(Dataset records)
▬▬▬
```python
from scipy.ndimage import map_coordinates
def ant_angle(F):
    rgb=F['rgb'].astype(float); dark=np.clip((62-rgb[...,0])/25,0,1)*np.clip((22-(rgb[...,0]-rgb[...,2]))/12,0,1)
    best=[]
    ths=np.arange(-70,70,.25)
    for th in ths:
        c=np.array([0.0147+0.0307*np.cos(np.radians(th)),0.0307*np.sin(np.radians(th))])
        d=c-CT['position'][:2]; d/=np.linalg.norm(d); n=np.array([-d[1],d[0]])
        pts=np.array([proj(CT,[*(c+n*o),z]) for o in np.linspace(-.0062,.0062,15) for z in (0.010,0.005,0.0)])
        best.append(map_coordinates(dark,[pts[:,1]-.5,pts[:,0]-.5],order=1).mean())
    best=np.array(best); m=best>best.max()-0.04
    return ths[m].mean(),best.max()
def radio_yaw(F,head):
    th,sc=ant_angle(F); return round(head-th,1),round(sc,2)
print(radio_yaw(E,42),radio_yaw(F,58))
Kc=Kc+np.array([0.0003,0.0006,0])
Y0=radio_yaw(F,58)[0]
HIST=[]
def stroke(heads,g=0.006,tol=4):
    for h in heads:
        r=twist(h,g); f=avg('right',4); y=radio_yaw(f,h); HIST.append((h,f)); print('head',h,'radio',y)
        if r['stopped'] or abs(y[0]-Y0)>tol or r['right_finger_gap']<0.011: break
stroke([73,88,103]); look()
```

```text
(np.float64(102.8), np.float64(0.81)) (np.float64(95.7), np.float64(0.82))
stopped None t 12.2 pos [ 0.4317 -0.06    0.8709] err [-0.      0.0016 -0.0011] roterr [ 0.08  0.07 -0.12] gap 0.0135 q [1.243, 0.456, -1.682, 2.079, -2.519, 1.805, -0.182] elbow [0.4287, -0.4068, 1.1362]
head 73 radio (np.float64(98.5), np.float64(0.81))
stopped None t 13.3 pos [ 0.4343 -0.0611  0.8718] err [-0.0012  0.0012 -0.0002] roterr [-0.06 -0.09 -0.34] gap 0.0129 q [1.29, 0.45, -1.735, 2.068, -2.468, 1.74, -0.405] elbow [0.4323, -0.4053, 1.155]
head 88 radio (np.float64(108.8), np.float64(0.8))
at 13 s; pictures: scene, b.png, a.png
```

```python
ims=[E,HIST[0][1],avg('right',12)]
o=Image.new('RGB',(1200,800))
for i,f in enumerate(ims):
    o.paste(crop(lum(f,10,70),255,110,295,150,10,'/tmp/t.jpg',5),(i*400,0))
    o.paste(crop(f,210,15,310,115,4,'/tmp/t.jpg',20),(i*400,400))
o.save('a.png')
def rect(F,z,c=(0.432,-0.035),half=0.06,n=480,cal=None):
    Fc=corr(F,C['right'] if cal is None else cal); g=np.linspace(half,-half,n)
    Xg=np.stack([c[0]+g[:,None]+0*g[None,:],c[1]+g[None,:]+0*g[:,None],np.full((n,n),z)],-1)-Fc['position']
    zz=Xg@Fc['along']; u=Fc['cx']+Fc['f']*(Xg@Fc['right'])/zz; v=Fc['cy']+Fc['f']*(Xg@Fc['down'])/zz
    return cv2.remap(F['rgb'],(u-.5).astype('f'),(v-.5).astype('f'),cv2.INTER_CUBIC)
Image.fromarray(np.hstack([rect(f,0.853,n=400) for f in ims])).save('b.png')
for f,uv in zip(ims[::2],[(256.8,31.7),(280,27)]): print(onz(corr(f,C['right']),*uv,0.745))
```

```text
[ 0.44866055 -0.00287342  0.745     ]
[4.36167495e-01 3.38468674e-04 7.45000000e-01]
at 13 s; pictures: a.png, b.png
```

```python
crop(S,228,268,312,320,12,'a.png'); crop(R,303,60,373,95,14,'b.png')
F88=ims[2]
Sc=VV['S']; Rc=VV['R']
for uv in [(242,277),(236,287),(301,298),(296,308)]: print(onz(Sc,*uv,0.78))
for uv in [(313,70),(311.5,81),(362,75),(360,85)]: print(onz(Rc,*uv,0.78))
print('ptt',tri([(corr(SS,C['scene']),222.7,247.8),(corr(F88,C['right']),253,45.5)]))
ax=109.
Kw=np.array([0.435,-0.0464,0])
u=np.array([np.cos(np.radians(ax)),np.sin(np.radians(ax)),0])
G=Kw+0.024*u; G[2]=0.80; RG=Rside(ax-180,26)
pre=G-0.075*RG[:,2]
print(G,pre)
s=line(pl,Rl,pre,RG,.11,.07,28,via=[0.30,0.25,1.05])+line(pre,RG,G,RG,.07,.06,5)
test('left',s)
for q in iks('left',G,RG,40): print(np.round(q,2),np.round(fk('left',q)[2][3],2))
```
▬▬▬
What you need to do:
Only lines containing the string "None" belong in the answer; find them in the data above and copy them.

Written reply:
stopped None t 12.2 pos [ 0.4317 -0.06    0.8709] err [-0.      0.0016 -0.0011] roterr [ 0.08  0.07 -0.12] gap 0.0135 q [1.243, 0.456, -1.682, 2.079, -2.519, 1.805, -0.182] elbow [0.4287, -0.4068, 1.1362]
stopped None t 13.3 pos [ 0.4343 -0.0611  0.8718] err [-0.0012  0.0012 -0.0002] roterr [-0.06 -0.09 -0.34] gap 0.0129 q [1.29, 0.45, -1.735, 2.068, -2.468, 1.74, -0.405] elbow [0.4323, -0.4053, 1.155]
def rect(F,z,c=(0.432,-0.035),half=0.06,n=480,cal=None):
    Fc=corr(F,C['right'] if cal is None else cal); g=np.linspace(half,-half,n)
    Xg=np.stack([c[0]+g[:,None]+0*g[None,:],c[1]+g[None,:]+0*g[:,None],np.full((n,n),z)],-1)-Fc['position']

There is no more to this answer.